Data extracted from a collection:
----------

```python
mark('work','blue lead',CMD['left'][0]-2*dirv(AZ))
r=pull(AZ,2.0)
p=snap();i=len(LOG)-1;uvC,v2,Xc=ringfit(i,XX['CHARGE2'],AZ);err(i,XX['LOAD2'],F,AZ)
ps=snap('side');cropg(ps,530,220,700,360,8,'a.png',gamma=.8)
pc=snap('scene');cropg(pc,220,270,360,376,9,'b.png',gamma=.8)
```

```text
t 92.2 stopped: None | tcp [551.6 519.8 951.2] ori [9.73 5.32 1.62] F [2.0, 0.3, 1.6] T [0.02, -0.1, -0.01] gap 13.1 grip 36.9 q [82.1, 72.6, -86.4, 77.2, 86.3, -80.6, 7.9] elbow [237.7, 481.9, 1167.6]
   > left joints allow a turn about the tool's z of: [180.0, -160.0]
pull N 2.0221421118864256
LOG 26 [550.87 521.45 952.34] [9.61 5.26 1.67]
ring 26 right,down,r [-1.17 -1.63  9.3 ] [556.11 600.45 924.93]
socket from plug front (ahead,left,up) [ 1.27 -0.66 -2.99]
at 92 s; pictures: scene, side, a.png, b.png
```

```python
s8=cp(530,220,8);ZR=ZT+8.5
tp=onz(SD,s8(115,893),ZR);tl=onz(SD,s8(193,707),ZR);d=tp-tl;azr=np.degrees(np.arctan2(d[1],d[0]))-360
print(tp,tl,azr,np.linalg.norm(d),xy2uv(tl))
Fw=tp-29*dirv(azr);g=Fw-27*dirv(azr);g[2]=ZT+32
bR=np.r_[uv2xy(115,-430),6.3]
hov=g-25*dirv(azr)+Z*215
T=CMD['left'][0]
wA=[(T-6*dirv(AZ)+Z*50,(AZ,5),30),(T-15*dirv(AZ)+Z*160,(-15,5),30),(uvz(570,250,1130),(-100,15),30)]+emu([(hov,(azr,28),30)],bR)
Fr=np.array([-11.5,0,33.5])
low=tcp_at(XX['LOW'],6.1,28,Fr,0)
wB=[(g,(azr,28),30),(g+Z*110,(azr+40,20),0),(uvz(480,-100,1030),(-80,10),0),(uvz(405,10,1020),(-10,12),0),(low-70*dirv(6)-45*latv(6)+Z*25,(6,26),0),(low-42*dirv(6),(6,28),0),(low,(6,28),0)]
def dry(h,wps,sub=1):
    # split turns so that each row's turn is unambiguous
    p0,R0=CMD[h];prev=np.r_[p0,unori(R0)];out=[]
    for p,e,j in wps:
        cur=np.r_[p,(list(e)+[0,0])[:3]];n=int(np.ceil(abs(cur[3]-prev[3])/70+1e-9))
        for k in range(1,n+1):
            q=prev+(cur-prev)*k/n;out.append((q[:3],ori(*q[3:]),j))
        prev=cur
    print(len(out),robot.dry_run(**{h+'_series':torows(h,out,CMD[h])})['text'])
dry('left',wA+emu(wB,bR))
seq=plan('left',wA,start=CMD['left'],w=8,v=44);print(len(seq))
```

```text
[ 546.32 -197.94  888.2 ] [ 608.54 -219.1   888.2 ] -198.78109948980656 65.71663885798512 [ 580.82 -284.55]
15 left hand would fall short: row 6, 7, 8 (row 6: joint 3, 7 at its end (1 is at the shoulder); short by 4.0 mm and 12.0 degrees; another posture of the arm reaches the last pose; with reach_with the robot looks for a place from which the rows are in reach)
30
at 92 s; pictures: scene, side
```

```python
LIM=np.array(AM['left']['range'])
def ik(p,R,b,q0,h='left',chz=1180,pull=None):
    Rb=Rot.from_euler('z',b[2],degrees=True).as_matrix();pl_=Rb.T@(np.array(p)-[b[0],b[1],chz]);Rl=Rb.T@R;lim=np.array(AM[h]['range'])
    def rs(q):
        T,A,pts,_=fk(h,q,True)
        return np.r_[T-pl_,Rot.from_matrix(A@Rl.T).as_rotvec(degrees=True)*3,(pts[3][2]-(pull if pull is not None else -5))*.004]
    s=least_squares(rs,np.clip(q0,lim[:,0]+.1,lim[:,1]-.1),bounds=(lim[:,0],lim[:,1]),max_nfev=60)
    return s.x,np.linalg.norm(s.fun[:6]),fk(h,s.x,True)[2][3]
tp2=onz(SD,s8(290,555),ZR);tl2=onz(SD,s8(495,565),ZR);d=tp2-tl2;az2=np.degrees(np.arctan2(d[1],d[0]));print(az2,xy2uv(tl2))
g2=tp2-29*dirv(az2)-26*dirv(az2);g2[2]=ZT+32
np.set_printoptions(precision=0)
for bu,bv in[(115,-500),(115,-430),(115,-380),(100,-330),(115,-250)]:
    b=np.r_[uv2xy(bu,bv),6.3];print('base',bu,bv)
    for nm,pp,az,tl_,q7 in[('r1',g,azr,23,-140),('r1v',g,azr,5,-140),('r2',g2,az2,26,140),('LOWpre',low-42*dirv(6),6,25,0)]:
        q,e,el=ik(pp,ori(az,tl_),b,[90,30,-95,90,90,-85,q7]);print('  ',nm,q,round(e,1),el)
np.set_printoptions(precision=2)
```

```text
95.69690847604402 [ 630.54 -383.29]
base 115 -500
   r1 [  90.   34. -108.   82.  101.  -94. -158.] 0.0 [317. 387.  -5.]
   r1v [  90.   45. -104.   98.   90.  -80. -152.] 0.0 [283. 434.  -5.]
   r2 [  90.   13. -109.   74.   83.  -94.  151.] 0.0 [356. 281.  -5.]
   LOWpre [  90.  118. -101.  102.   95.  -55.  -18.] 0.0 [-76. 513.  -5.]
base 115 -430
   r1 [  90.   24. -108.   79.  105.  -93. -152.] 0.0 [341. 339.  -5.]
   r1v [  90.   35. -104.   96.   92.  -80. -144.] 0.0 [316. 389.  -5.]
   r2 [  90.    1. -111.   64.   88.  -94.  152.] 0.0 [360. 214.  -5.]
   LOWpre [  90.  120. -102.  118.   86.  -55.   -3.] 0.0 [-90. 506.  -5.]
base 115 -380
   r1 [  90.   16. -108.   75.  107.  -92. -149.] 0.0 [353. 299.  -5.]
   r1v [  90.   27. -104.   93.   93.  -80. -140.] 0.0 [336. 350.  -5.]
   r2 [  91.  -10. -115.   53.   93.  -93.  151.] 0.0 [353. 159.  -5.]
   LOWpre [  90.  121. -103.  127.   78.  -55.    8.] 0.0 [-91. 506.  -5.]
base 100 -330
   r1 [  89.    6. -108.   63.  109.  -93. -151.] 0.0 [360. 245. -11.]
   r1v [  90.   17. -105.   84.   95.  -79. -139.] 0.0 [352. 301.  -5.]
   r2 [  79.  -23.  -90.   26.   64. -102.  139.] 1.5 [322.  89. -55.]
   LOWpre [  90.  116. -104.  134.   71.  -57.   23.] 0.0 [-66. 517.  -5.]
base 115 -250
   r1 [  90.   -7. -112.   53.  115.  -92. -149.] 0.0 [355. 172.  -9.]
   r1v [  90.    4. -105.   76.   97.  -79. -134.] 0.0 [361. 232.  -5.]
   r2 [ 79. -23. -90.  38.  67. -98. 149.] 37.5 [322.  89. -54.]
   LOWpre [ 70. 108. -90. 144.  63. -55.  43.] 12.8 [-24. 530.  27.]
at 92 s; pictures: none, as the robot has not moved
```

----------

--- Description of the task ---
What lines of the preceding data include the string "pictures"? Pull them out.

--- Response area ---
at 92 s; pictures: scene, side, a.png, b.png
at 92 s; pictures: scene, side
at 92 s; pictures: none, as the robot has not moved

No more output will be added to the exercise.